I remember the horror in Priam’s eyes
When his world was toppling down.
And on some nights I wake, sultry,
Damp with fear of the fire.
“Hello? Is that Mr. Jeremy Clapham? I’m afraid that I will be requiring your services tonight.”
When Evelyn’s eyes rolled to again, the operation was complete. Jeremy Clapham, pet taxidermist and avid amateur surgeon, had transplanted the courage of eleven or twelve gerbils – we still are not sure if one got away – directly into Mr. Peters’ brain. He gave a few blinks and regarded us wearily.
“Now, Mr. Peters,” I asked him one last time, “what did you want to say? Please do hurry; I am late for dinner and my wife will be furious.”

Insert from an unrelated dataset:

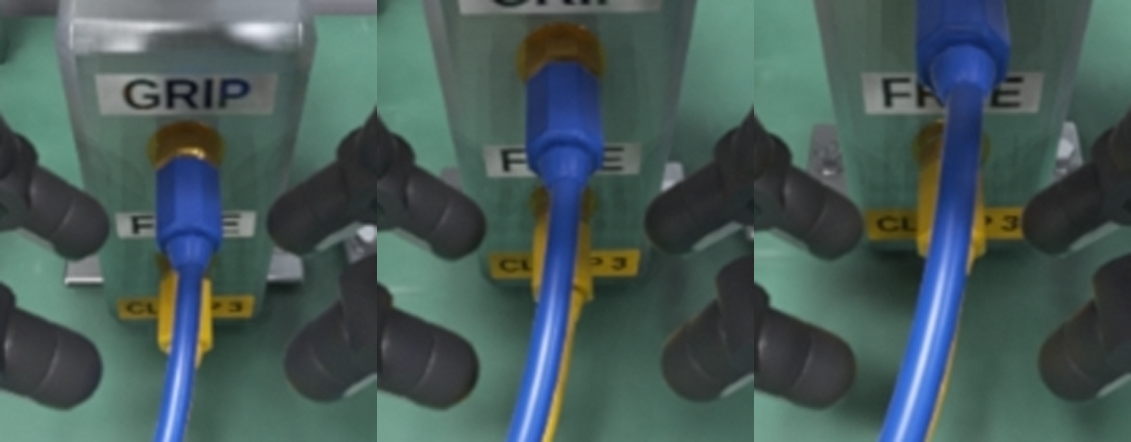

Evelyn stammered and stuttered and mumbled and gaped, but at last managed to jot out a few minute sounds. “Professor Peach,” he wormingly whispered over the course of a few minutes’ hesitations, “what does your field do? I really have no idea, but am thinking of enrolling in a course or two.”
And at that, I frowned. And I creased. And I regarded this poor young man with a simmering pity as he dripped away in the chair. Already I could see the fear growing in his eyes. (The courage of gerbils is hardly of sterling quality.) But although I knew my time was brief, no answer came. “I am sorry,” I said, “but even I am not certain. The entire field of Razzamatology is devoted to reflexively determining what it, in itself, is.” And although I knew this was hardly a satisfactory response, I had to let Evelyn go.
It was such that I remained in the flicker of the candles while Mr. Evelyn Peters tramped off outside. I do not know if it is just my fancy, but I remember him turning back one last time before disappearing into the streetlamp gloom. The rest of my memory is nothing more than dull flame, and the raindrops that martyred themselves on the upturned collar of his coat.